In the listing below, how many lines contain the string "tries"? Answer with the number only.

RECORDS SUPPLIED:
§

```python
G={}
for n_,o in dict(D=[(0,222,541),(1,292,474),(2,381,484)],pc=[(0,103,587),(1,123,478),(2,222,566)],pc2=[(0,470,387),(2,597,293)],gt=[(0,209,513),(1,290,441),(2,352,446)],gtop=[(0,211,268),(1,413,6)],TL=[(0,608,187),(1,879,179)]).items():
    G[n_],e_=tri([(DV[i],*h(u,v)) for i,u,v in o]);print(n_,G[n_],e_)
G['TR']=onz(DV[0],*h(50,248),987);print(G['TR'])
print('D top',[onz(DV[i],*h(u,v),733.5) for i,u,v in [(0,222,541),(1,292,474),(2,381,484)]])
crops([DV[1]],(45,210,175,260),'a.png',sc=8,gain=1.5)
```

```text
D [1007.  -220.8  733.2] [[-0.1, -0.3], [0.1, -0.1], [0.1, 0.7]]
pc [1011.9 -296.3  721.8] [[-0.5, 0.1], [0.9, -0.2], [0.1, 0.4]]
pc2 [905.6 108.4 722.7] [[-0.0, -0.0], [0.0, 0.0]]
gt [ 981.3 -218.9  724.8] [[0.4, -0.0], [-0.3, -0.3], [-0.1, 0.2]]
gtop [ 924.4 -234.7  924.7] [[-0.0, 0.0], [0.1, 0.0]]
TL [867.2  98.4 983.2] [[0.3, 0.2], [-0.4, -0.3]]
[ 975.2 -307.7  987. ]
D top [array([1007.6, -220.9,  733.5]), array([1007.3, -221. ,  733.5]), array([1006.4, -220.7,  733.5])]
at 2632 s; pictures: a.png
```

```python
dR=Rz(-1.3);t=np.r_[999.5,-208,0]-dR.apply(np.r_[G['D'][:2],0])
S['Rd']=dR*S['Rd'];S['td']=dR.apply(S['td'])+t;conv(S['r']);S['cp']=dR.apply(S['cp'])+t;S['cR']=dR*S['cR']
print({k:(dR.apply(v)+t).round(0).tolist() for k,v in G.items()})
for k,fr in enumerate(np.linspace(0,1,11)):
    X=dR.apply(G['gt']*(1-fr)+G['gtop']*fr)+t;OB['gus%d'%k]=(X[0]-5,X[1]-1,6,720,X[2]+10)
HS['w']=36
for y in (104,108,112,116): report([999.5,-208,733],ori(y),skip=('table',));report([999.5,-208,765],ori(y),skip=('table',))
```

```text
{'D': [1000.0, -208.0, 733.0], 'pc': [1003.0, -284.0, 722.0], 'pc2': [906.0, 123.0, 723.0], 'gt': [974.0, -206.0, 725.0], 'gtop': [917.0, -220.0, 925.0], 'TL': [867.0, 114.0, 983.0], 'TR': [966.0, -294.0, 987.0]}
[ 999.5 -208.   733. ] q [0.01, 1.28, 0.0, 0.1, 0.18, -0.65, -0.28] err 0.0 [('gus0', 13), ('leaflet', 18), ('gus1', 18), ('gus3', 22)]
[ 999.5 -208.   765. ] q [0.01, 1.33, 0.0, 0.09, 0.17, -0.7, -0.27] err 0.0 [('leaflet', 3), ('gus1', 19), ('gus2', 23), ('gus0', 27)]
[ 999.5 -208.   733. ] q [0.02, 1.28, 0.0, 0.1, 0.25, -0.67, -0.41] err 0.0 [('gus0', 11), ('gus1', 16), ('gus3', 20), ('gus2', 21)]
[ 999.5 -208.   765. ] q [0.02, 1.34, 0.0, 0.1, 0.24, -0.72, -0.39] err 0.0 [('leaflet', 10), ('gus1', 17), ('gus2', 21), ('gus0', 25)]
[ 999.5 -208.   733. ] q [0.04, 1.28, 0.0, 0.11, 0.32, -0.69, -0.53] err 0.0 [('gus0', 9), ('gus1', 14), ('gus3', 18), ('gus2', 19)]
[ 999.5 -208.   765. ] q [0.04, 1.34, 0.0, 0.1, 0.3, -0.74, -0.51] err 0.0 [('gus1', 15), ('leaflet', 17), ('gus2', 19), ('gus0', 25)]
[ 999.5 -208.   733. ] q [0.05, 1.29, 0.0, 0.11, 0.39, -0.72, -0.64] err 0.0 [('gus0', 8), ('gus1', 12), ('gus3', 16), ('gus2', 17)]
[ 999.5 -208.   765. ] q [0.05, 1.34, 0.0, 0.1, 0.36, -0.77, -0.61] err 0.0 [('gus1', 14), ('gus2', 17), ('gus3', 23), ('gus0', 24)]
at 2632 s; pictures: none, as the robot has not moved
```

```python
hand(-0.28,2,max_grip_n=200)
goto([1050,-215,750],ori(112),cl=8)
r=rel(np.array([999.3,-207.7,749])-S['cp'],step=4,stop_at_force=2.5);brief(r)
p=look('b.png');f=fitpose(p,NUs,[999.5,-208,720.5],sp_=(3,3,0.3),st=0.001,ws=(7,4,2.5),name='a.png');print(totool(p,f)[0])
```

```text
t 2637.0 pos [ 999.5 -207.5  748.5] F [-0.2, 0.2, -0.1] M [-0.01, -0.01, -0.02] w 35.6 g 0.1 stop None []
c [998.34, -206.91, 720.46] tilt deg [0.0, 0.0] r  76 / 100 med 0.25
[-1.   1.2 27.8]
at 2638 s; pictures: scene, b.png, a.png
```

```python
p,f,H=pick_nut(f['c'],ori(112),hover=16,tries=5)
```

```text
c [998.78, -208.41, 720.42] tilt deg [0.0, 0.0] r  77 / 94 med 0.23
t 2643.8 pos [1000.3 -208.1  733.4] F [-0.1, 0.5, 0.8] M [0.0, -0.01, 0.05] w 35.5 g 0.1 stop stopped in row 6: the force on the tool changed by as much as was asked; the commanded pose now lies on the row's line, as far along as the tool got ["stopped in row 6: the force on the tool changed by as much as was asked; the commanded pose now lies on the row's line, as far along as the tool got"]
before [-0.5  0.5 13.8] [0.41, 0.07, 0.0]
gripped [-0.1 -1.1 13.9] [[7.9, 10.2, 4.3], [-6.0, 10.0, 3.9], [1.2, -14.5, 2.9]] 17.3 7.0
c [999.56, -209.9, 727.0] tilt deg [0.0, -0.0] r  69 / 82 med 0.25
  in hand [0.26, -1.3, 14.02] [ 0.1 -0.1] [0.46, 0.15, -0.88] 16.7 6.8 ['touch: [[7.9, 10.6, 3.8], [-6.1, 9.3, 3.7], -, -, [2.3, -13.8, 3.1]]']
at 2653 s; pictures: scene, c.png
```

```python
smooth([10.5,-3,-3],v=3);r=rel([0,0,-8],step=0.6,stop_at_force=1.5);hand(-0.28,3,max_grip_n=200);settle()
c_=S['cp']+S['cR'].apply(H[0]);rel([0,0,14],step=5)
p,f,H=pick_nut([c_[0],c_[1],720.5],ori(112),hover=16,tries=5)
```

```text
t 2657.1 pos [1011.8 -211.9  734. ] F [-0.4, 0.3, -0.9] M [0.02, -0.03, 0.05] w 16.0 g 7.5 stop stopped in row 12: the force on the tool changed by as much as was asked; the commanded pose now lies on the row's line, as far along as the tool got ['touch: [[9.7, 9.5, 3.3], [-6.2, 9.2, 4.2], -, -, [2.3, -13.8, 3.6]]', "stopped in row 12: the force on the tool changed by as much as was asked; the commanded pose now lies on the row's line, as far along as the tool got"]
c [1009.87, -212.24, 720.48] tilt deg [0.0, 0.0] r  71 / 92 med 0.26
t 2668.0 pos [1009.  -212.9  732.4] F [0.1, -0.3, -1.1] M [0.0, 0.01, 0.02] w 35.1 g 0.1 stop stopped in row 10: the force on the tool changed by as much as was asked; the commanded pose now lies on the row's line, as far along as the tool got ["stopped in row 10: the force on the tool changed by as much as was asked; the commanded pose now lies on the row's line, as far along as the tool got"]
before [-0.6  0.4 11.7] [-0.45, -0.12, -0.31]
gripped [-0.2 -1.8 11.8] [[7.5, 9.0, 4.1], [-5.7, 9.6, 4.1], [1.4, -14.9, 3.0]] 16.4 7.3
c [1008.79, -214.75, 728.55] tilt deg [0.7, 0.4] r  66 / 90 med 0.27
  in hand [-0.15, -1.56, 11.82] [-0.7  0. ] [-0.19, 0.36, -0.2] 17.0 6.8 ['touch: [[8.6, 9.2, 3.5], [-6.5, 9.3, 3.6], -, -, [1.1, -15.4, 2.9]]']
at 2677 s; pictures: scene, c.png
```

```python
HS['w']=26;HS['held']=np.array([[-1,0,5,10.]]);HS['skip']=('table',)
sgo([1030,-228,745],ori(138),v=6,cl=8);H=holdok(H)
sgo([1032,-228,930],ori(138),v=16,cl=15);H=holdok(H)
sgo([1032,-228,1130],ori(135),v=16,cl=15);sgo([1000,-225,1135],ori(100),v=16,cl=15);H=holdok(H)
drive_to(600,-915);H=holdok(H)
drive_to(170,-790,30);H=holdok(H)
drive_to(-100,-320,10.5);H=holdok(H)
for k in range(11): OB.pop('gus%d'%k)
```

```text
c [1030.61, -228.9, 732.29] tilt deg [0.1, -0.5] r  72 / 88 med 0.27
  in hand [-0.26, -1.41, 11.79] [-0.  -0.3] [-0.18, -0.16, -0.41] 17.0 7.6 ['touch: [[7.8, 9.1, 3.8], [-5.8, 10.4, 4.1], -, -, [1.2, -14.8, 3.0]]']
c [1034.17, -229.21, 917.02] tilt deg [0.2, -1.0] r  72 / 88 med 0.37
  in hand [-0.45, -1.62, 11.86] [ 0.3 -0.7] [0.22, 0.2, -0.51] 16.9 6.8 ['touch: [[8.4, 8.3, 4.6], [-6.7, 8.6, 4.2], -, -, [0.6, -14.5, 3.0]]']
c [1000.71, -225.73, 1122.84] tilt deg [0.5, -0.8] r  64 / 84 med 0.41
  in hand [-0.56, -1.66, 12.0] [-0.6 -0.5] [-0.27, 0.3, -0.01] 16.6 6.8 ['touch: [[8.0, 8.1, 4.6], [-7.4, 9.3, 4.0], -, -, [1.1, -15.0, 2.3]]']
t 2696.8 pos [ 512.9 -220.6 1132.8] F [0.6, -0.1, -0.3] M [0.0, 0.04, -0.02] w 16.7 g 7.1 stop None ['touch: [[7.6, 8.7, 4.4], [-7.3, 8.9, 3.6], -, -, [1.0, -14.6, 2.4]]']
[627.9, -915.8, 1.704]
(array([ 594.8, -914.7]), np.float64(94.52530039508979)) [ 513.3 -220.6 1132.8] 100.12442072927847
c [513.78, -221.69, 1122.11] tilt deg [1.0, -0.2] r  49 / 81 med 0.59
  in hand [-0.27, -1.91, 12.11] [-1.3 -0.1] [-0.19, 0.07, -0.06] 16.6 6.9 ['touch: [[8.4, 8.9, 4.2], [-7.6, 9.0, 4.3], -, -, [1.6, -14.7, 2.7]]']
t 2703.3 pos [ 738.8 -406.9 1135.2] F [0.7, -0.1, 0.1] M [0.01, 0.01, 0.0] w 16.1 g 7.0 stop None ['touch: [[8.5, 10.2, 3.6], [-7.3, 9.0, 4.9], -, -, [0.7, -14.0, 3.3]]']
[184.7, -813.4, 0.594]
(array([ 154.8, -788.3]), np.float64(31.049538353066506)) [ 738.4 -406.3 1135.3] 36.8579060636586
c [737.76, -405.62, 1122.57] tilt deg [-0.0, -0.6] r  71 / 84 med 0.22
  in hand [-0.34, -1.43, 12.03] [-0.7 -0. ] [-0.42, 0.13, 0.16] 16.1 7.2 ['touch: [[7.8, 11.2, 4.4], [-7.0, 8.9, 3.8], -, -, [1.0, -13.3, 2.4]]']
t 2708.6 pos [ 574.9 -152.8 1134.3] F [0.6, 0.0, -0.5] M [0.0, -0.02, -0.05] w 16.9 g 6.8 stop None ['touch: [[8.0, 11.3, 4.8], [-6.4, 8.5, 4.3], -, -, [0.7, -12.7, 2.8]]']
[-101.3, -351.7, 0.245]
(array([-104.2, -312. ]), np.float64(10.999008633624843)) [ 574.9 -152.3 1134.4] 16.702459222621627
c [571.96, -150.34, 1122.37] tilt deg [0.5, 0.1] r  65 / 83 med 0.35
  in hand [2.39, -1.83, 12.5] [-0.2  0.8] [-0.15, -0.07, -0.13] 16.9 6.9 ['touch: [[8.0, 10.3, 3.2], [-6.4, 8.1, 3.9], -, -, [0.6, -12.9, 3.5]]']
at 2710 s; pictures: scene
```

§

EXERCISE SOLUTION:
2